The almost-forgotten diary, which was gathering dust in an attic, is set to be a literary hit and a national newspaper was acquired serialisation rights.

She only wrote the diary for one year of her life and it turned out to be quite a momentous one both for her and the BBC.

At the time she wrote it she was a 19-year-old living in a hostel with not much money to do much in the evening, a not entirely happy home background and in the throes of her first love affair with an older man.

She wrote it in 1971 but it was only very recently she discovered it again getting ready to move to Bridport she discovered it in her loft.

As she started leafing through the dusty pages the memories came flooding back and she was hooked.

She had documented life in an office with manual typewriters and no internet and what was happening in the BBC’s schools programming department.

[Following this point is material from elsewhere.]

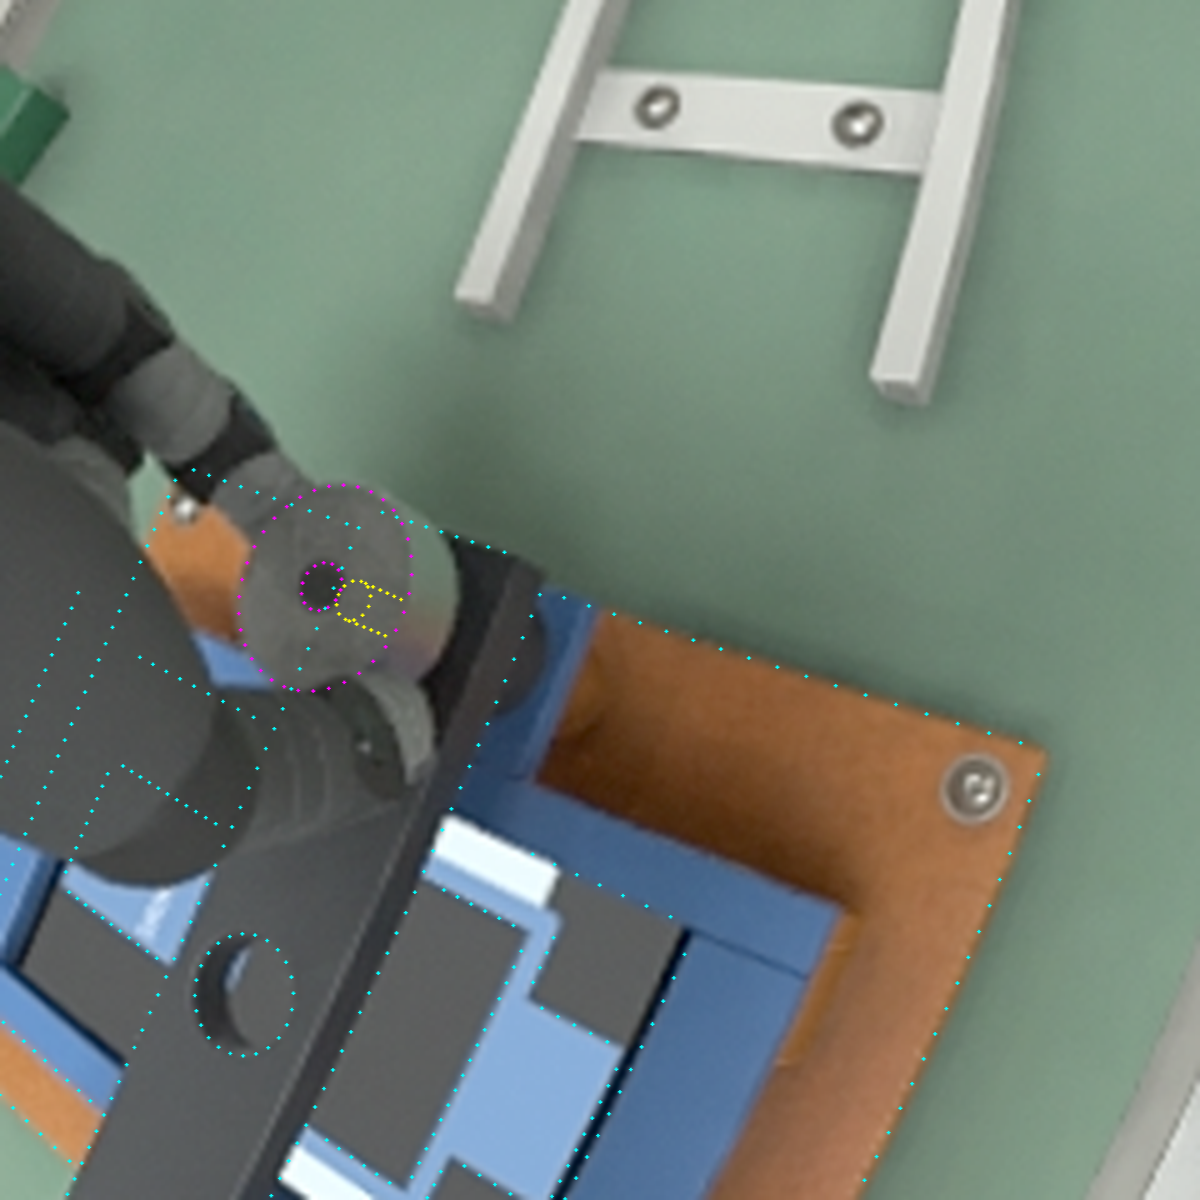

The new secretary also noted the minutiae of life in the 1970s, where she shopped, what for and how much it cost.

She said: “It’s both a personal history and an enjoyable social history.”

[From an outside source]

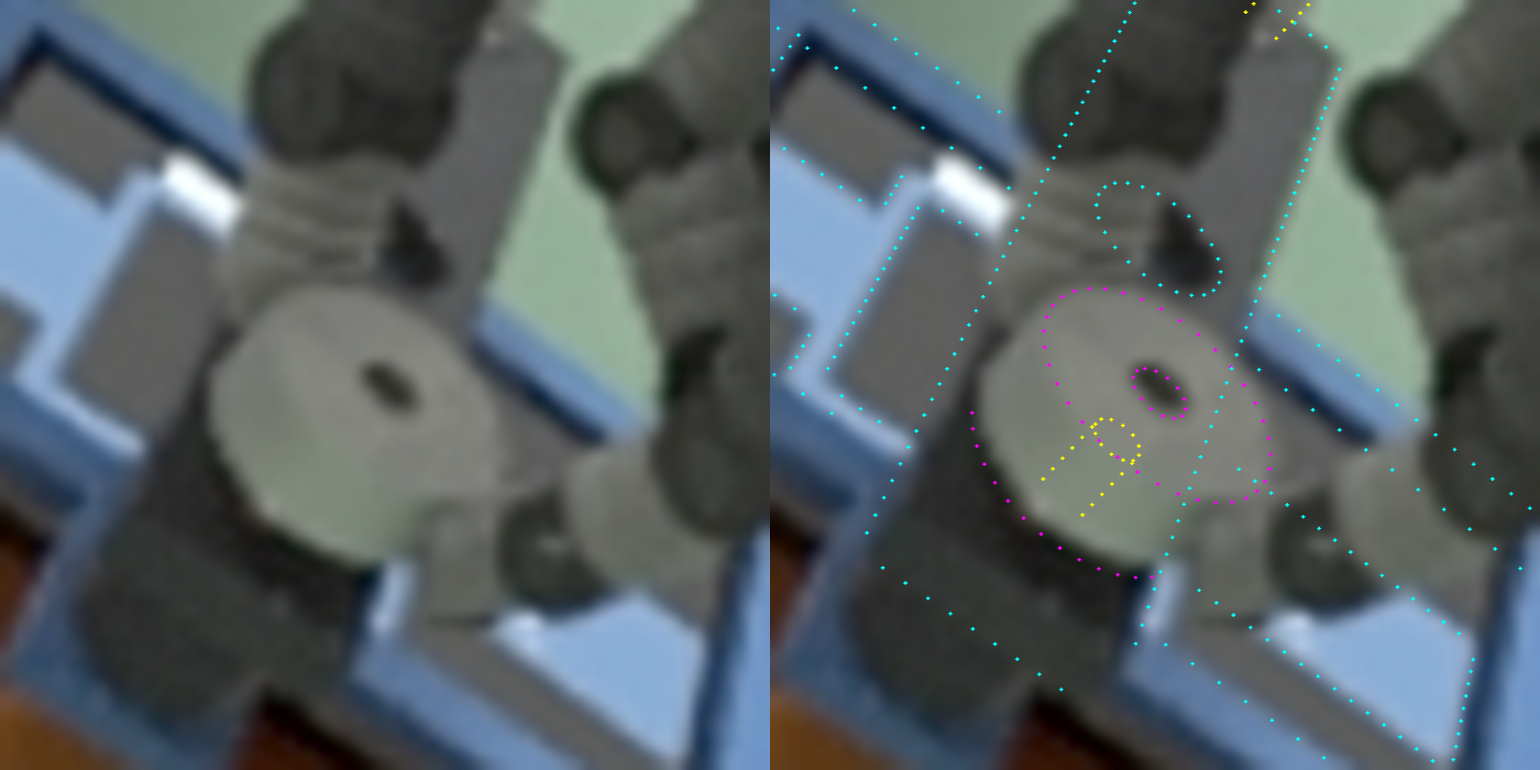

She said the contrast between her home life - where her father had remarried not altogether happily - and experiences of falling in love with a charming, older Irishman.

Sarah added that it’s abundantly clear she was rather naive and her experiences formed an ironic backdrop to what was going on in the BBC at the time - the controversial introduction of sex education programmes for primary school children.

She said: “It was all very innocent about bunnies and such but we were faced with a shoal of criticism.”

Sarah, now 64 and writing as Sarah Shaw, contacted some friends from her BBC days to have a laugh about her diary and they suggested she do something positive with it.

She typed it up and self published it and one of the friends passed it on to a literary agent who loved it.

She said: “It snowballed from there it was totally unexpected.

“I only wrote a diary that one year and I think I buried it because I thought it was something I didn’t want my children to read!”

Sarah earned her living as a secretary moving from company to company until her children were old enough for her to take on a Open University degree and a post graduate librarian qualification.

She has just retired from a post as a librarian at a Cambridge College.

Sarah will be signing copies of her book at Waterstones in Bridport from 10am to noon on June 11.

The Daily Telegraph has acquired the rights to the book.